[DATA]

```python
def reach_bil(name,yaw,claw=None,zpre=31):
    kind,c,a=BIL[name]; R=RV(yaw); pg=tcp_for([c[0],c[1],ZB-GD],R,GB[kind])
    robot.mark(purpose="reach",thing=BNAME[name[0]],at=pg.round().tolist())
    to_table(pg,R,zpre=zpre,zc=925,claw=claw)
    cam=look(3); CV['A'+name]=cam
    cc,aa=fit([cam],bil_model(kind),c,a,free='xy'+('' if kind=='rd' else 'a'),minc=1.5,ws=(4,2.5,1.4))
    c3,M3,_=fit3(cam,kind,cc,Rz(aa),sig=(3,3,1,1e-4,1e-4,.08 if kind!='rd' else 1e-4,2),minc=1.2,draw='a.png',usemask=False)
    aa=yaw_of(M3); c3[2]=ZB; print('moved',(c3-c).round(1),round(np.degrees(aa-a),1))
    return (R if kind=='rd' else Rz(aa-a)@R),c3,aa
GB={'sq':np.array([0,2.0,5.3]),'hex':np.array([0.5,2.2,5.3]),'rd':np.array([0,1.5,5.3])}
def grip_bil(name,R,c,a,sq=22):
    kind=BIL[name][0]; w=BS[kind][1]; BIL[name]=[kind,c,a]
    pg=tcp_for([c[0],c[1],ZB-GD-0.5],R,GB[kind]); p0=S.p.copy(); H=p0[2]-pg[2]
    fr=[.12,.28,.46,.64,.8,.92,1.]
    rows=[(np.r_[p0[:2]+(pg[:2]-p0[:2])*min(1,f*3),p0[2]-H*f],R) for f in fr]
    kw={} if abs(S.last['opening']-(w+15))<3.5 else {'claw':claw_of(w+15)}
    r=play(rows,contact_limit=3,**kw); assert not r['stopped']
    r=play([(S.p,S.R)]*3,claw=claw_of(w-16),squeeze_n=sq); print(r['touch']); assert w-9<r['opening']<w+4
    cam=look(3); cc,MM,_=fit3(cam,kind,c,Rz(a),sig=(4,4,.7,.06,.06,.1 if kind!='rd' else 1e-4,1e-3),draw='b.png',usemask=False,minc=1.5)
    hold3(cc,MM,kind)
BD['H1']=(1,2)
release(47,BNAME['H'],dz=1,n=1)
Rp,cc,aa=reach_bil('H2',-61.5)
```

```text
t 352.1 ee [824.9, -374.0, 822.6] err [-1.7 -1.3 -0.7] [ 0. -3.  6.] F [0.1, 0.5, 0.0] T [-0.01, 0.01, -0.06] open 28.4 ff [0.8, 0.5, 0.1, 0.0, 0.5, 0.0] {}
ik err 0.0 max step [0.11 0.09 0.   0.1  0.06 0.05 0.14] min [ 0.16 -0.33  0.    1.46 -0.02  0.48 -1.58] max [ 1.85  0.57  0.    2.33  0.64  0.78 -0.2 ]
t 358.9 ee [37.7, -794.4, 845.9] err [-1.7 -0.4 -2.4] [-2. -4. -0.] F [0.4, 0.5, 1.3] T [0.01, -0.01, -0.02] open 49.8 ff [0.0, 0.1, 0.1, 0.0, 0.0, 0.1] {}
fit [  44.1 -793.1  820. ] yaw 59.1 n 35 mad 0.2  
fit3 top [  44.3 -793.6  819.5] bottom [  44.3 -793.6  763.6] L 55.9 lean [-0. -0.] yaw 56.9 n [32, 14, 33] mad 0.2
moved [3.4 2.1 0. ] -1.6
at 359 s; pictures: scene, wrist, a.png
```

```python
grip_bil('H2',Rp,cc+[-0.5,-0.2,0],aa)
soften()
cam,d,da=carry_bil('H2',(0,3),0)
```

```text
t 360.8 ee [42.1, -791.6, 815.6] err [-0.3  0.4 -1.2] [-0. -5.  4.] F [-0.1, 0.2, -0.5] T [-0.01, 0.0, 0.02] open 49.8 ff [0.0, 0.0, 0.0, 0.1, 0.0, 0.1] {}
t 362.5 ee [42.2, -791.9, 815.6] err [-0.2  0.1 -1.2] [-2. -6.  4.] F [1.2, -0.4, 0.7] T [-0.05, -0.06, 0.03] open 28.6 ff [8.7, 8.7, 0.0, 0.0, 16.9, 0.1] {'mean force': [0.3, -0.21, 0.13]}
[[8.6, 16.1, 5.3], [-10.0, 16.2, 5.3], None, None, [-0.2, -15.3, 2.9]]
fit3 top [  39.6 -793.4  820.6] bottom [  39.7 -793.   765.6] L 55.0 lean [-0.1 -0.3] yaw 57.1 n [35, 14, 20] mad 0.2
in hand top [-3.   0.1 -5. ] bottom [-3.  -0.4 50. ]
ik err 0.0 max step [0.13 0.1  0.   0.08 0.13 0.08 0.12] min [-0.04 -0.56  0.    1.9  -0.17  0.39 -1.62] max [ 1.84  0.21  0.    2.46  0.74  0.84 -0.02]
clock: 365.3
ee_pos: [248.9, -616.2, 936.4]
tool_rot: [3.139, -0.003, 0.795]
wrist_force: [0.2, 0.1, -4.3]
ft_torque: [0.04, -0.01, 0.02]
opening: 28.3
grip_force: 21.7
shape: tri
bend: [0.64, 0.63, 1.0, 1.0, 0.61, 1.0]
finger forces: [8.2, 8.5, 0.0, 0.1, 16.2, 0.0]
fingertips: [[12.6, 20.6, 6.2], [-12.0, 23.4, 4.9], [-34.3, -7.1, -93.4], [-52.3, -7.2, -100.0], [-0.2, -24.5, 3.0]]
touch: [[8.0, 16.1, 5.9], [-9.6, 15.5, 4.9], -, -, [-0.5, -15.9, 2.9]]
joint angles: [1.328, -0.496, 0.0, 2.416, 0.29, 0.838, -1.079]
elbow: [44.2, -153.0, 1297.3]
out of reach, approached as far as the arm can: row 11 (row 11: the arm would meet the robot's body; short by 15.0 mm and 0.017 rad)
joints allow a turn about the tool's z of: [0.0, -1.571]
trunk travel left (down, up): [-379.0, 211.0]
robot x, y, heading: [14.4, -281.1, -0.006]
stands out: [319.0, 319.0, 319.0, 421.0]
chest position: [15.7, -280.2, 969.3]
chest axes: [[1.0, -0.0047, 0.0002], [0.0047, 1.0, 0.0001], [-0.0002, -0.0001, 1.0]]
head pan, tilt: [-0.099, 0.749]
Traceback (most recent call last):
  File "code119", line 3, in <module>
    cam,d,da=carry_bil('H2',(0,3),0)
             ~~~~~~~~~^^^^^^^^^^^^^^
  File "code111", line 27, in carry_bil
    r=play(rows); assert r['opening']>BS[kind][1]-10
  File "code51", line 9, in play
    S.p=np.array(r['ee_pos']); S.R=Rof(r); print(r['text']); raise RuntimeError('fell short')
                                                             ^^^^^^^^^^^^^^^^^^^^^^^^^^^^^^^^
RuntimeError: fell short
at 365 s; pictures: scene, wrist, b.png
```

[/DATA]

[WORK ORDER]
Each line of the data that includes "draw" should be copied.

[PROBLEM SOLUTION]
    c3,M3,_=fit3(cam,kind,cc,Rz(aa),sig=(3,3,1,1e-4,1e-4,.08 if kind!='rd' else 1e-4,2),minc=1.2,draw='a.png',usemask=False)
    cam=look(3); cc,MM,_=fit3(cam,kind,c,Rz(a),sig=(4,4,.7,.06,.06,.1 if kind!='rd' else 1e-4,1e-3),draw='b.png',usemask=False,minc=1.5)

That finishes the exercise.